Uwe-Armin Ruttkamp, Leiter des Segments Machine Tool Systems bei Siemens: „Die CNC Sinumerik stellt in der Version 4.8 neue Funktionen zur Verfügung, die sowohl die Geschwindigkeit und Präzision, als auch die Sicherheit der Werkzeugmaschine deutlich verbessern.“ So können zum Beispiel über die Nickkompensation – die es in den Varianten Eco und Advanced geben wird – ungewollte Bewegungen, die durch Beschleunigungsvorgänge verursacht werden und bei der Bearbeitung auf dem Werkstück Spuren hinterlassen, verhindert werden. Ebenso werde es einen weiterentwickelten Kollisionsschutz in zwei Varianten geben.
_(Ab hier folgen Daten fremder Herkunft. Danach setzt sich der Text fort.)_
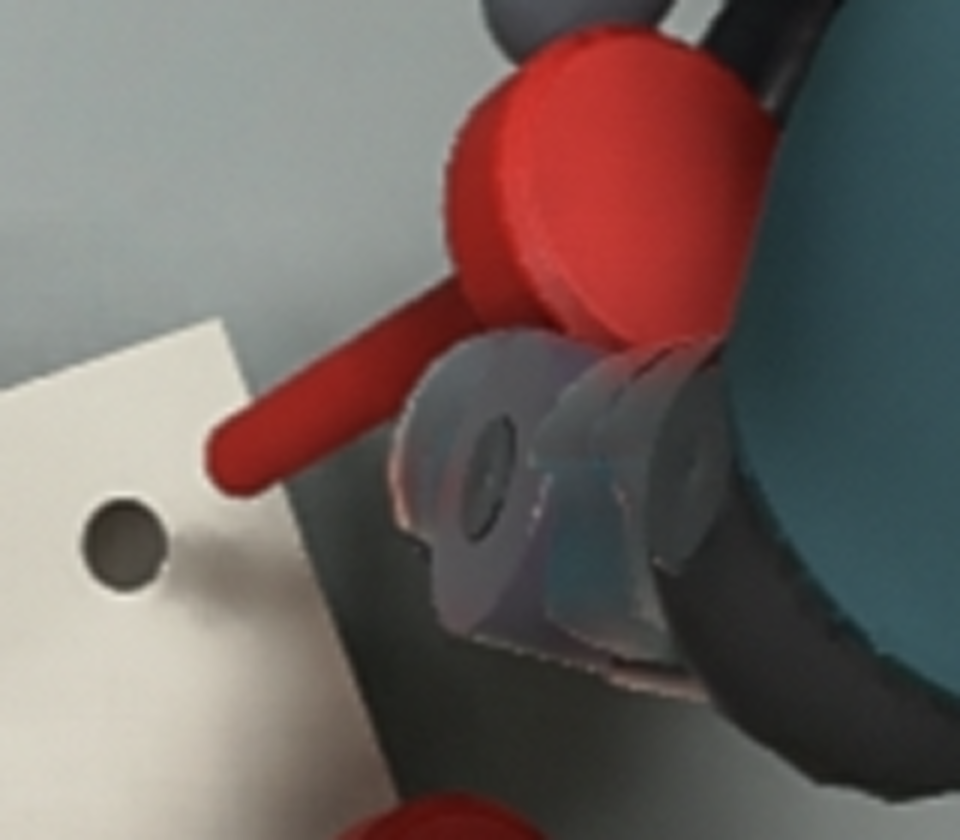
Keine Maschine ohne digitalen Zwilling

Ruttkamp: „Mit den Möglichkeiten die der digitale Zwilling bietet, hat das bei Siemens zu der Denkweise geführt, keine Maschine mehr zu kaufen, wenn diese keinen digitalen Zwilling hat. Und als Hersteller kann man sich das auch bezahlen lassen.“

Bedienkonzept verzichtet auf Tasten

Bezüglich der Maschinen-Interfacetechnik, werde das Sinumerik-Bedienkonzept übersichtlicher, auf Tasten werde verzichtet und die berührungssensitive Bedienoberfläche könne per Drag-and-drop individuell gestaltet werden.
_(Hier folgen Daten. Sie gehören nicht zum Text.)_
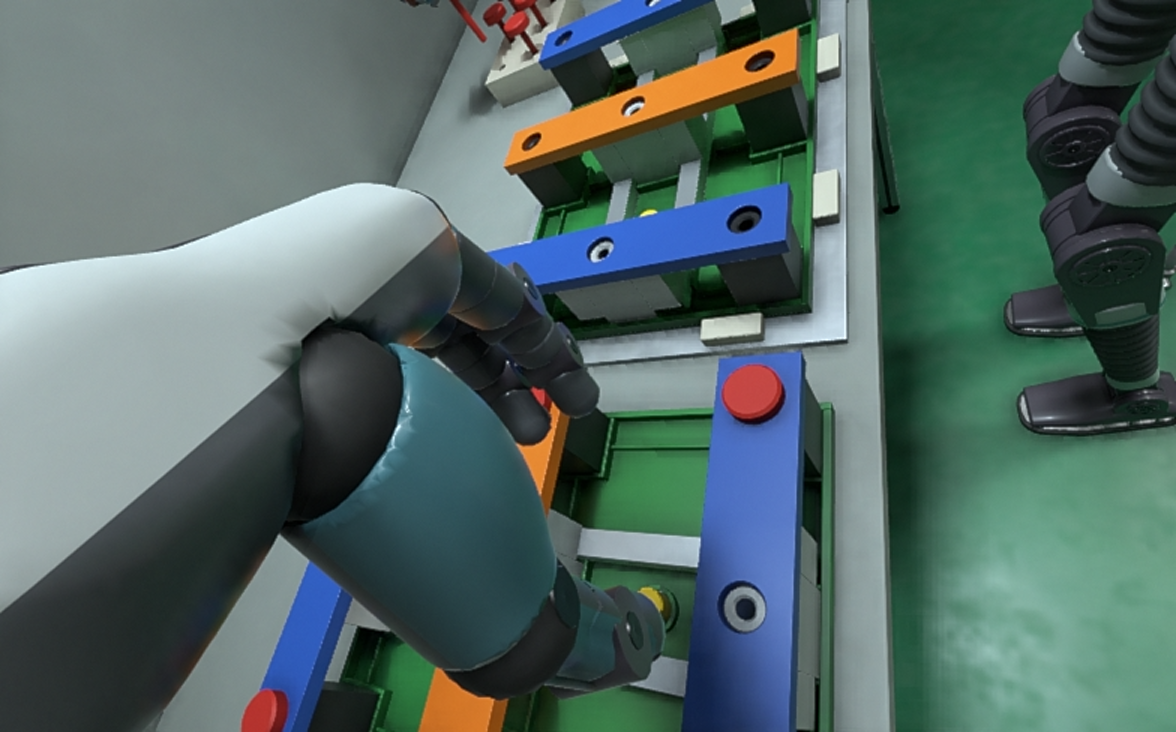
Wie das IoT-Betriebssystem Mindsphere, das ebenfalls auf der EMO Hannover gezeigt werde, dazu beitragen kann, die Möglichkeiten der Digitalisierung auszuschöpfen, führt Dr. Ralf Michael Wagner, COO-Leiter des Geschäftsbereichs Plant Data Services, aus: „Die offene Siemens-Cloud für die Industrie, die Plattform Mindsphere, ermöglicht es OEMs und Applikationsentwicklern über offene Schnittstellen auf die Plattform zuzugreifen und sie für eigene Dienstleistungen und Analysen zu nutzen.“

Auf der EMO Hannover 2017 werde Siemens dazu auch noch eine Besonderheit zeigen: Über 200 Maschinen, die auf der Messe stehen, werden dort über Mindsphere miteinander verbunden sein. Ruttkamp verrät: „Es wird eine Vielzahl von Maschinen sein, zwischen einer bis vier Maschinen pro Aussteller; also etwa 20 bis 40 Aussteller.“ Er will sich aber nicht genau festlegen und ergänzt: „Bis jetzt ist sicher, dass es mindestens zwei Aussteller sein werden.“ Heute läuft Mindsphere laut Wagner nur im SAP-Rechenzentrum. Man werde das jedoch Ende des Jahres weltweit verfügbar haben.